В столовой было больше тяжелых темных балок и в основном желтовато-белые стены. Если судить по стульям, то обеденный стол тоже был черный с серебром. Но его скрывала скатерть, похожая на еще один коврик работы навахо. Хотя на ней тускло-красные полосы чередовались с черным и белым цветом. Даже металлический канделябр на середине стола был черным с красными свечами. Приятно, что какой-то цвет не привнесен сюда Донной. Мне понадобились годы, чтобы сломать пристрастие Жан-Клода к белому и черному. А поскольку я Эдуарду всего лишь друг и не больше, не мое дело, как он декорирует свое жилище.

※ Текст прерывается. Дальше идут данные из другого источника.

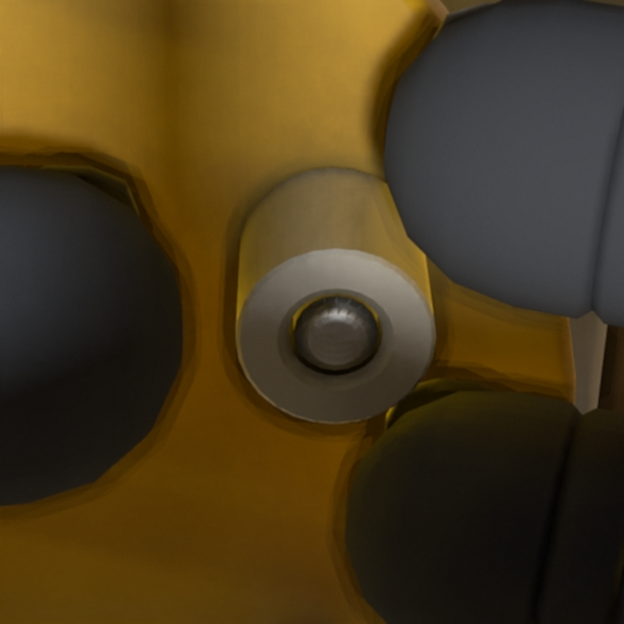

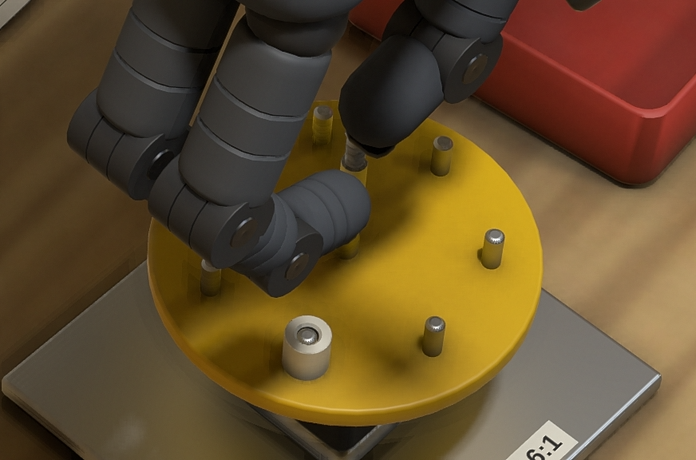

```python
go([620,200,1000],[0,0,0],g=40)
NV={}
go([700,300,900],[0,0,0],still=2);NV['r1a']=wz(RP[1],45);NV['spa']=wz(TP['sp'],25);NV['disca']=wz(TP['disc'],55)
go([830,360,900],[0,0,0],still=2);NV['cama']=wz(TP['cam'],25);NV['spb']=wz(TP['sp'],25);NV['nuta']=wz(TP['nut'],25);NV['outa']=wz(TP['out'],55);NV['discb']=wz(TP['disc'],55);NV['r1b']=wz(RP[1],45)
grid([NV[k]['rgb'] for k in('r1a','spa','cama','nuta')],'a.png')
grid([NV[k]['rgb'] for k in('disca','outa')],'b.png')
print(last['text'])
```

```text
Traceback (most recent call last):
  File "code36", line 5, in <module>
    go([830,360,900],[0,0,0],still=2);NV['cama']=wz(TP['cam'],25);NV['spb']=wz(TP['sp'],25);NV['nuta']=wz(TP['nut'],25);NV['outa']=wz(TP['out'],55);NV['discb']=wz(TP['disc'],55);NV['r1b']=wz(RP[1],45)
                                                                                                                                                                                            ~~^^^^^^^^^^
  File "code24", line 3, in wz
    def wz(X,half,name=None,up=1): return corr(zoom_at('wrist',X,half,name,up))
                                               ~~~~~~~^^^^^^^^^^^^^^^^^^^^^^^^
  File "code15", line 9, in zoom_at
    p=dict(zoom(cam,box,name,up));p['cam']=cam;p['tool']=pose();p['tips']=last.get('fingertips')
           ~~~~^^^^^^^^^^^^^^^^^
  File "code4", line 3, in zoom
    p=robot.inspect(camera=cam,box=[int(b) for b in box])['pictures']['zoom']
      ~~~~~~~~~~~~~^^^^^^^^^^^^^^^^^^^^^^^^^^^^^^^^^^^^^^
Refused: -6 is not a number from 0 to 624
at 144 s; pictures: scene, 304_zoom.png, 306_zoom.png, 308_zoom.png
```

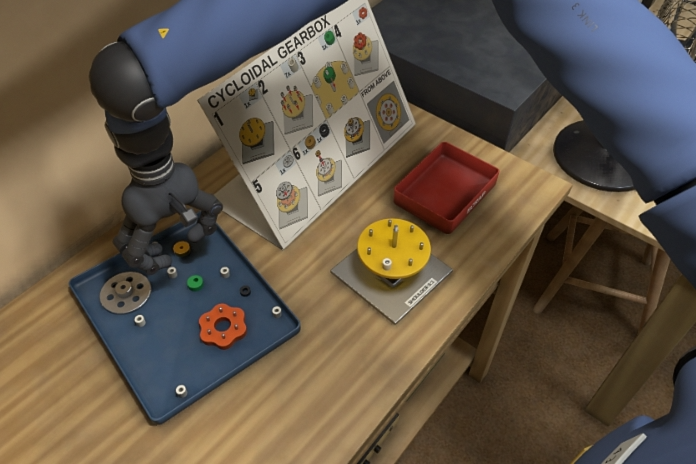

В углу был камин, почти такой же, что в гостиной, только в белую известь вмазали большой кусок черного дерева. Я бы назвала его каминной полкой, но он недостаточно выдавался из стены. Настоящая каминная полка была украшена красными свечами всех форм и размеров, некоторые просто держались на своих вощаных подножиях, другие стояли в металлических подсвечниках. Два круглых возвышались над остальными, и свеча в них насаживалась на иглу. Зеркало с серебряной старинной оправой висело за свечами, и когда они горели, то должны были в нем отражаться. Странно, я не думала, что у Эдуарда может быть пристрастие к свечам.
Окон в комнате не было, только дверной проем, ведущий наружу. Стены поражали белизной и пустотой. Почему-то эта скудость убранства возбуждала клаустрофобию.
В дальней двери появился мужчина. Ему пришлось пригнуться, чтобы не зацепить лысиной за притолоку. Он был повыше Дольфа, имеющего рост в шесть футов восемь дюймов, то есть был самым высоким человеком, которого я в жизни видела. На фоне его лысины особенно выделялись кустистые черные брови да тень бороды, обрамляющая щеки и подбородок. Одет он был в атласные черные пижамные штаны. А шлепанцы на нем норовили вот-вот свалиться с ног. Олаф — кто же еще это мог быть? — передвигался в них совершенно непринужденно. Перешагнув через порог и выпрямившись, он направился дальше, как отлично смазанная машина, мышцы ходили под бледной кожей. Высокий, без капли жира, сухощавый, поджарый и мускулистый, он обошел вокруг стола, и я отодвинулась автоматически, чтобы между нами оказался стол.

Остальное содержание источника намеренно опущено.